Austin is a PI for the 3.2 million EUR research project 'The Future of Humanitarian Design' (see below), as well as numerous other projects. He is also Director of the Centre for Advanced Security Theory (CAST). Previously he led the Geneva-based Violence Prevention (VIPRE) Initiative, collaborating with leading International Organizations and INGOs on political violence-related problems.

Austin also has over 15 years of research and field experience in the Middle East (Syria, Lebanon, Iraq, Turkey, etc.) and regularly consults for International Organizations, NGOs, and the media on current events.

Office Hours: Tuesdays 16:00-17:00.

Keywords: International relations, political violence, technology, humanitarianism, torture, design, critique, social theory, aesthetics, Middle East politics

Research

Austin's research is diverse, eclectic, and non-linear. Some would say undisciplined. This ranges from his longstanding engagements with the complexity of political violence, through work that challenges traditional understandings of the place of 'critique' in social science, and towards a series of multi-year, collaborative, and international research projects that go far beyond political science traditionally conceived.

The Future of Humanitarian Design

War. Refugee flows. Forced displacement. Death. The challenges facing humanitarian action are worsening. Contemporary conflicts are more frequent and protracted, refugee flows are rapidly destabilizing geopolitical structures, and humanitarian actors are under growing threat. In light of these dilemmas, the Future of Humanitarian Design (HUD) is a research project exploring how emerging technologies, processes of aesthetic design, and engineering insights can be combined with knowledge from political science to tackle the crisis facing humanitarianism. To do so, the project is constructed around a form of experimental action research in which political scientists will collaboratively lead the co-design of three technological innovations designed to improve humanitarian practice and conditions.
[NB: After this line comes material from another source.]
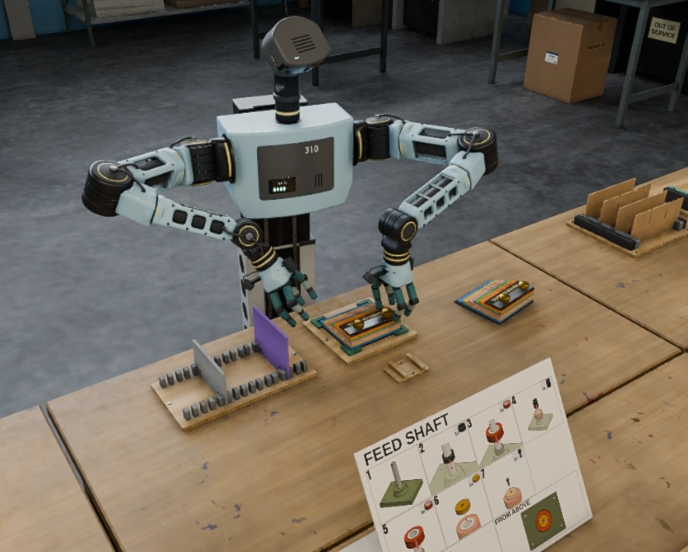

In this, the goal is to 1) explore how we might better integrate ‘high theoretical’ and ‘critical’ social scientific concepts and theories into the world of practice (humanitarian and beyond), 2) to see how social science can be more closely ‘bridged’ with engineering, architectural, and design practice and knowledge, and 3) therein, take up the urgent task – especially in the light of recent geopolitical events – of working collaboratively across the sciences to improve the conditions of some of the most vulnerable populations in the world.

To  achieve this, the project is a collaboration between the Department of Political Science at the University of Copenhagen, the Geneva Graduate Institute, the Art and Design School in Geneva, and the EssentialTech Lab at EPFL Lausanne. It also  integrates high-level policy practitioners as project partners, including the President of Médecins sans frontières (doctors without borders) and Vice President of the International Committee of the Red Cross, alongside partnerships with research institutions in Colombia and the Democratic Republic of the Congo.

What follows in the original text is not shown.